Reputation: 592
I'm having trouble wrapping a small project that uses Eigen (the linear algebra package) using SWIG. I'm getting a python error that I don't understand and can't find much about online - but I suspect there is some C++ memory corruption somewhere. I've boiled this down to a toy example.. but unfortunately it's still reasonable long:
--- testfunc.cxx ----
#include "Eigen/Dense"
Eigen::VectorXd test(Eigen::MatrixXd data){
Eigen::VectorXd temp;
return temp;
}
--- testswig.i -----
%module testswig
%{
#define SWIG_FILE_WITH_INIT
#include "Eigen/Core"
#include <Python.h>
#include <numpy/arrayobject.h>
#include "testfunc.cxx"
%}
%init
%{
import_array();
%}
%include "numpy.i"
%typemap(out) Eigen::VectorXd
{
npy_intp dims[1] = {$1.size()};
PyObject* array = PyArray_SimpleNew(1, dims, NPY_DOUBLE);
double* data = ((double *)PyArray_DATA( array ));
for (int i = 0; i != dims[0]; ++i){
*data++ = $1.data()[i];
}
$result = array;
}
%typemap(in) Eigen::MatrixXd (Eigen::MatrixXd TEMP)
{
int rows = 0;
int cols = 0;
rows = PyArray_DIM($input,0);
cols = PyArray_DIM($input,1);
PyArrayObject* temp;
PyArg_ParseTuple($input, "O", &temp);
TEMP.resize(rows,cols);
TEMP.fill(0);
double * values = ((double *) PyArray_DATA($input));
for (long int i = 0; i != rows; ++i){
for(long int j = 0; j != cols; ++j){
// std::cout << "data " << data[i] << std::endl;
TEMP(i,j) = values[i*rows+j];
}
}
}
%include "testfunc.cxx"
--- setup.py ----
from distutils.core import setup, Extension
import numpy
numpyinclude = numpy.__file__[:-12] + 'core/include/'
testswig = Extension('_testswig',
sources=['testswig_wrap.cxx'],
include_dirs=['../', numpyinclude])
setup (name = 'testswig',
version = '0.1',
author = "NoName",
description = """ """,
ext_modules = [testswig],
py_modules = ["testswig"])
----- building ------
I am building this in a folder with all 3 files and a folder 'Eigen' containing the Eigen headers. The commands are :
swig -c++ -python -I./ testswig.i
python setup.py install
------- error ----------
Then I run a python file containing
import testswig
import numpy as np
print testswig.test(np.array([[2,3],[4,5]]))

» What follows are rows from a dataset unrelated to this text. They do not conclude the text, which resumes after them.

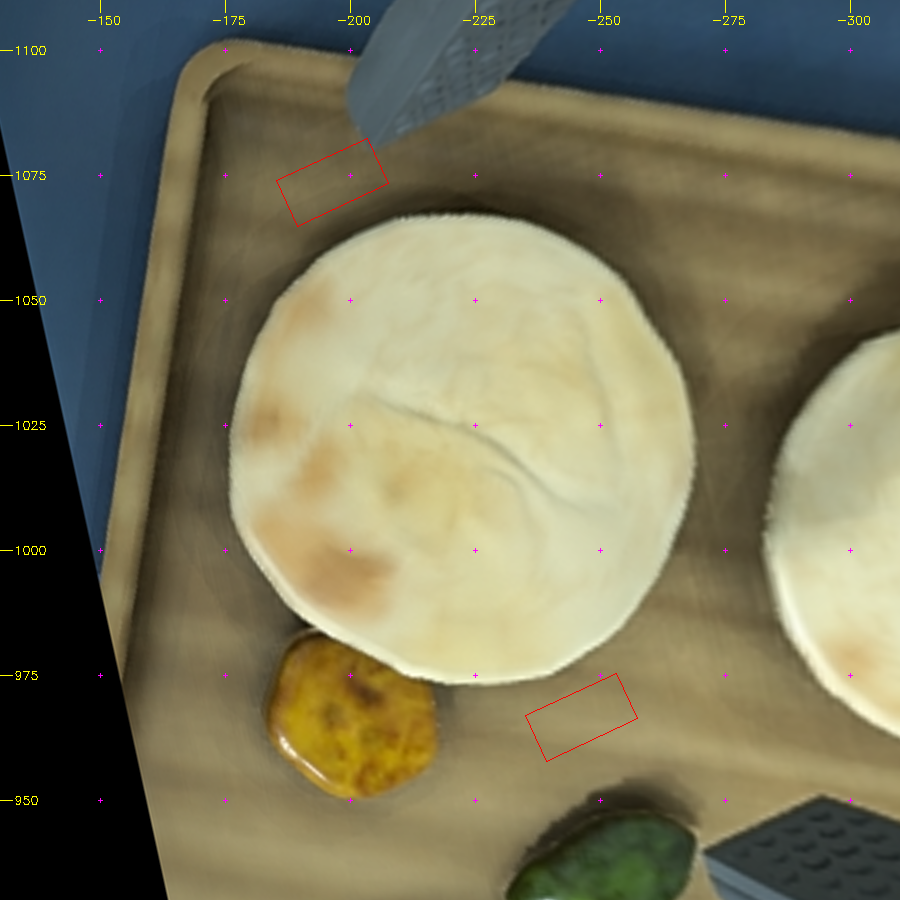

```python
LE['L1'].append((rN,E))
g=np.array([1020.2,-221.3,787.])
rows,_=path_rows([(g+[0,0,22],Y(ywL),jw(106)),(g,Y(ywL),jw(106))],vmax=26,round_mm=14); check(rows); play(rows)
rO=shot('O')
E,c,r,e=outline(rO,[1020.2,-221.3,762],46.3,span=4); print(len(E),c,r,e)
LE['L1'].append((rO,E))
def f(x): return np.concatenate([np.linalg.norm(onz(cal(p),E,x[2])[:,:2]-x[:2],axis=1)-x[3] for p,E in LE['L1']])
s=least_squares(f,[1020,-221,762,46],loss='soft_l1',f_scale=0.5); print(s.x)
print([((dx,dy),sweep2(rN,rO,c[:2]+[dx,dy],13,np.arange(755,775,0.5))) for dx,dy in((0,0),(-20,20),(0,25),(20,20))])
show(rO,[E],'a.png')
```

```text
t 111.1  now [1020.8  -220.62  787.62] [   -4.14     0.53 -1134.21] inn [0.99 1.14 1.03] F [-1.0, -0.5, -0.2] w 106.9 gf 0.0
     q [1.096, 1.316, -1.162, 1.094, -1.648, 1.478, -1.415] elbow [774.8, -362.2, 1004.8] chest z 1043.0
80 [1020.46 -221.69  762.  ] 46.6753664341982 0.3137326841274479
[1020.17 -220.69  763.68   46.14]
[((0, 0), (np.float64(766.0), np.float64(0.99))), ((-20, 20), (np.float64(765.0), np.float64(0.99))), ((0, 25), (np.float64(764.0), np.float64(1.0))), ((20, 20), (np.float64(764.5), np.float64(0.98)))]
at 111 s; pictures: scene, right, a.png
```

Which gives the error "SystemError: new style getargs format but argument is not a tuple".
Note a few things: 1) The same commands run fine directly from a python interpreter. 2) If the function does not return an Eigen::VectorXd, or does not take an Eigen:MatrixXd, it works fine.
Thanks for your time.
Upvotes: 2
Views: 1677
Reputation: 88751
In your in typemap you have:
PyArrayObject *temp;
PyArg_ParseTuple($input, "O", &temp);
This is incorrect - $input
is a PyObject that has already been extracted from the arguments at this stage, but not a tuple, so you want:
PyArrayObject *temp=NULL;
if (PyArray_Check($input))
temp = (PyArrayObject*)$input;
To verify that it's the correct type and then cast if it is.